# : Complex Numbers Problems: HELP NEEDED FOR MY FINAL EXAM ?

URGENT: Complex Numbers Problems: HELP NEEDED FOR MY FINAL EXAM!!?

Q1: Write the numbers in the form a+b:

i) (2+3i)/(1+2i) - (8+i)/(6-i)

ii) [(2+i)/(6i-(1-2i))]^2

Q2: Simplify:

i) i^11

ii) i^203

Q3: Show that the points: 1, -1/2 + (i*squareroot(3))/2, -1/2 - (i*squareroot(3))/2 are the vertexes of an equilateral triangle.

Q4: Describe:

i) | 2Z - i |= 4
ii) | Z | = 3 |Z - 1|

Q5: Write in Polar Form:

i) (1+i)/[squareroot(3)-1]

ii) -2*squareroot(3) - 2i

iii) (1-i) (-squareroot(3)*i)

iv) (-1 + squareroot(3)*i)/(2+2i)

Can you please show detailed solution for each one because I don't get the lesson.. I don't have that part in my book, and it is included in my final exam after 3 days. I hope you can help me..Thanks alot in advance!

Defennder
Homework Helper

The usual method of Q1. is to multiply each fraction by the conjugate of the denominator in order to give it a real denominator... but can you please show me one solution so that I make sure?

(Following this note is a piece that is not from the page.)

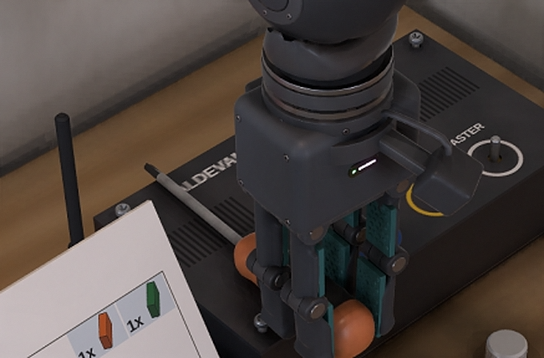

For 2. To use the fact that i^2n = -1

For 3, To show that the distances between each point on the complex plane are equal.. but how?

On Q4, No idea

Q5 No idea

cristo
Staff Emeritus
The usual method of Q1. is to multiply each fraction by the conjugate of the denominator in order to give it a real denominator... but can you please show me one solution so that I make sure?
Again, I'm afraid that's not how the forums work. Why don't you have a go at simplifying the fractions and then we can give you some help if you make any mistakes.

dx
Homework Helper
Gold Member
Whats the distance between the origin and $$a + ib$$?

The distance between the origin and a + ib = |a + bi| = sqrt(a^2 + b^2)

dx
Homework Helper
Gold Member
So, whats the distance between two arbitrary points, a +ib and c +id?

For 2. To use the fact that i^2n = -1[/B]

Not true for all N (the natural numbers i.e. 1, -1, 2, -2, etc).